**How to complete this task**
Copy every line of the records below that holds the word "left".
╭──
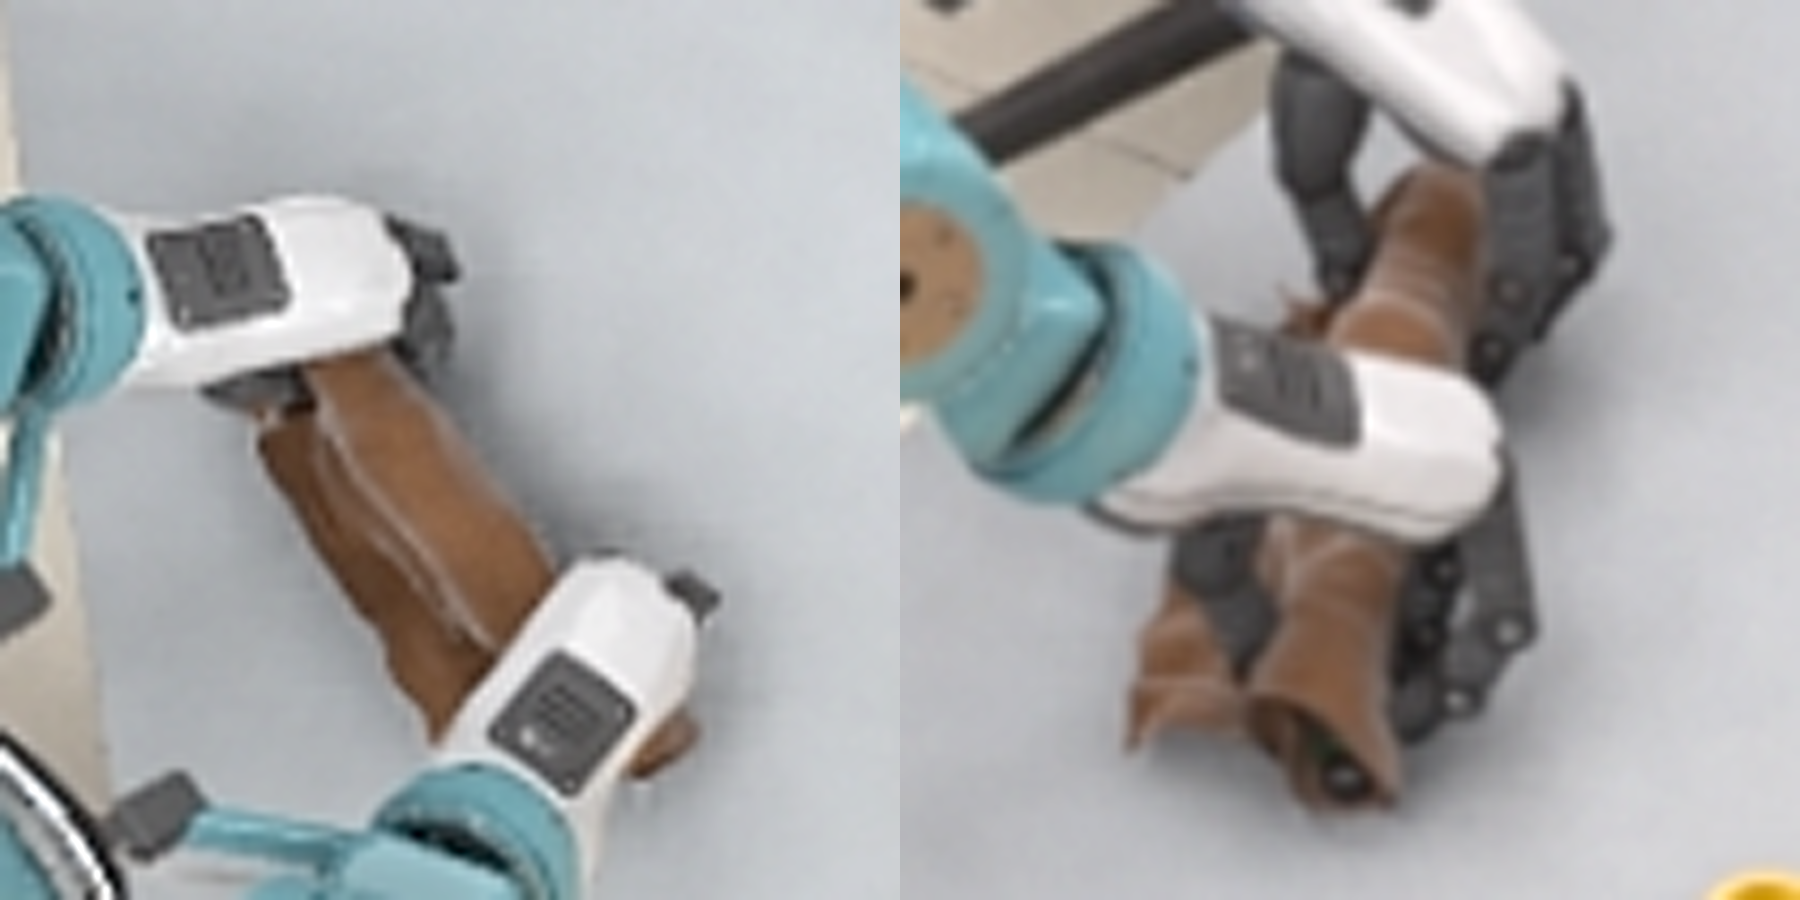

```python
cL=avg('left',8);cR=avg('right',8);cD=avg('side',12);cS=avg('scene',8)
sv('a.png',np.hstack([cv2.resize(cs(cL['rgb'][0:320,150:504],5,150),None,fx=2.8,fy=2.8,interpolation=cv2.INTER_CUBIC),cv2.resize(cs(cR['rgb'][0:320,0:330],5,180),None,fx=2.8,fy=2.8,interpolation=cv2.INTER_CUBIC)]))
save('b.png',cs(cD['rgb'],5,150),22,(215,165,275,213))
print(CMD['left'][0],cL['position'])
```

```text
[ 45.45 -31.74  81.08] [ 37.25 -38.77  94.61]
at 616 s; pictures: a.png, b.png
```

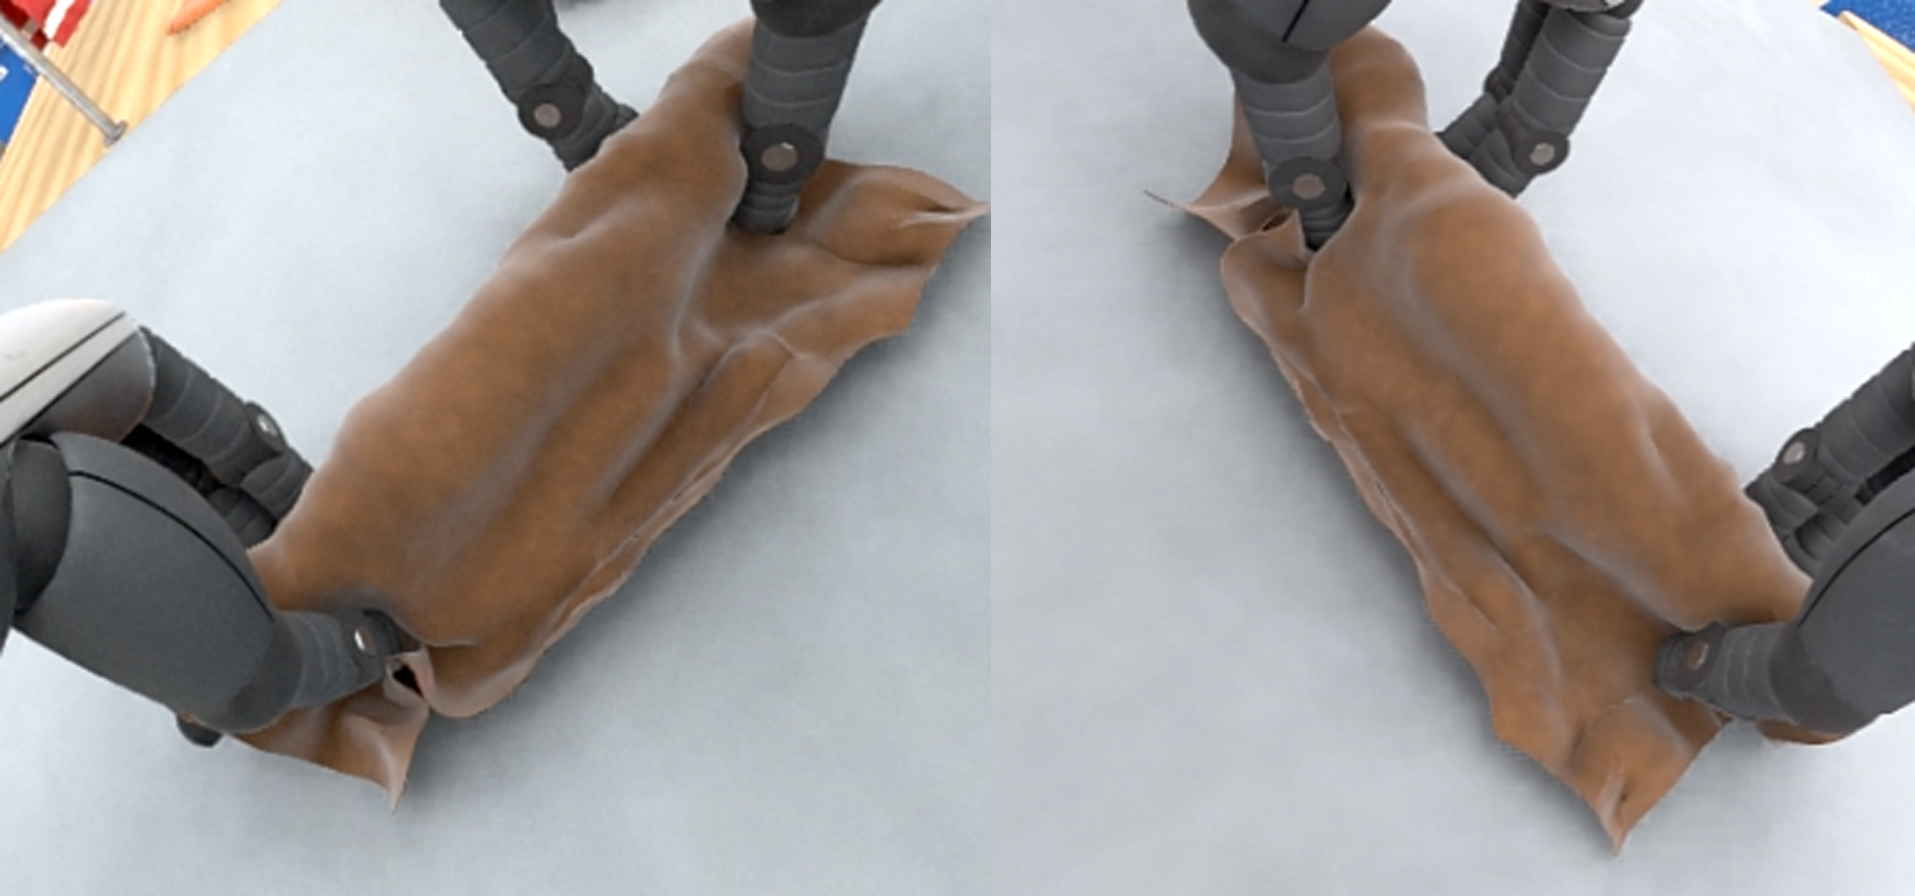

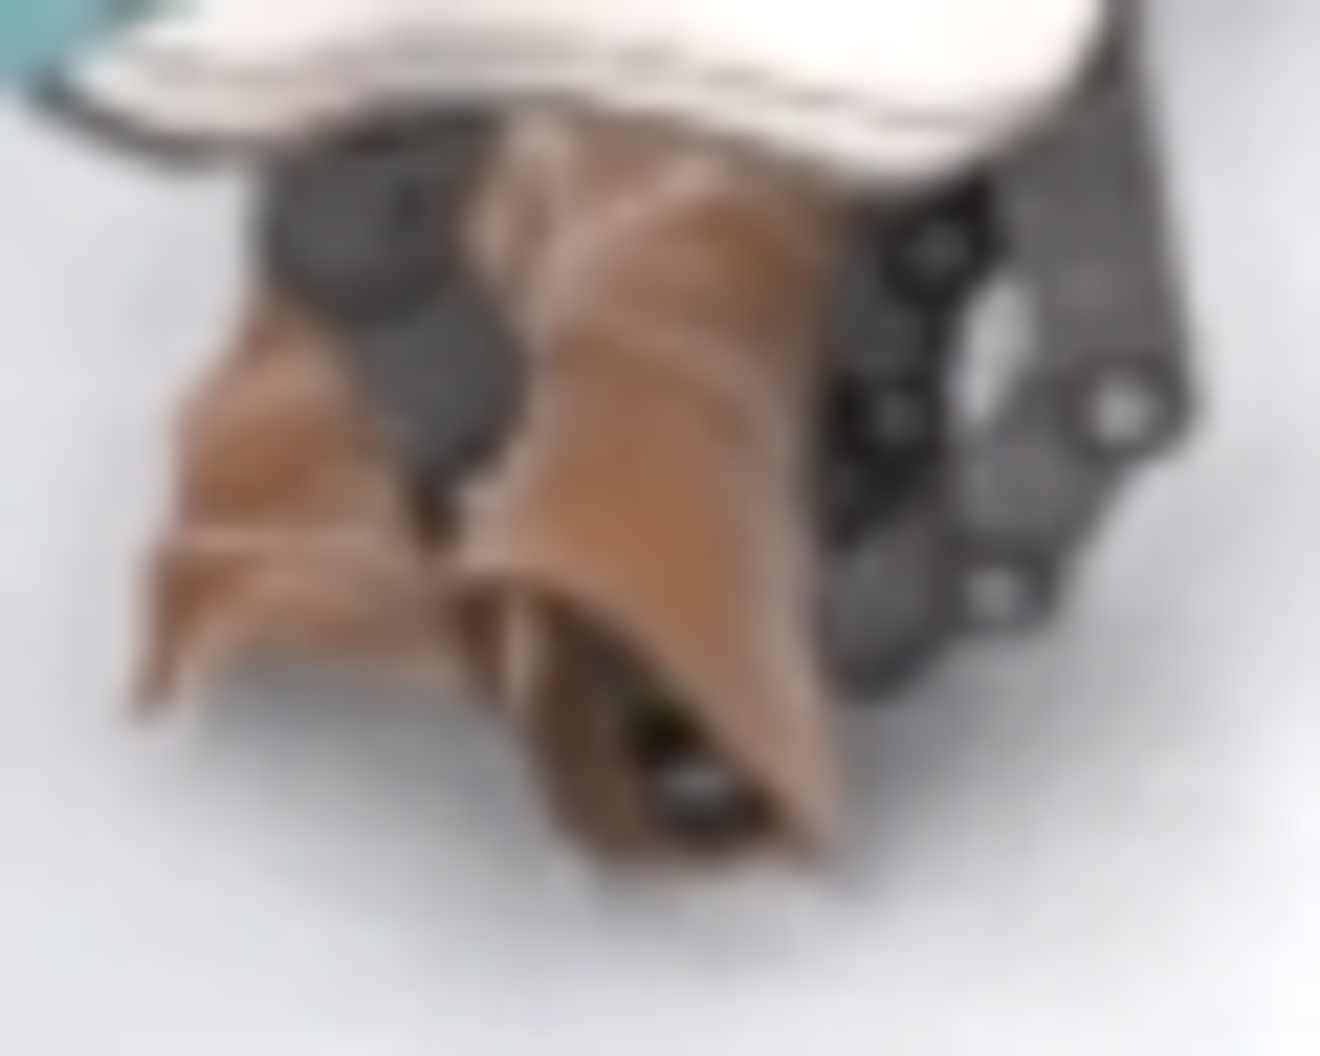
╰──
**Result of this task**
cL=avg('left',8);cR=avg('right',8);cD=avg('side',12);cS=avg('scene',8)
print(CMD['left'][0],cL['position'])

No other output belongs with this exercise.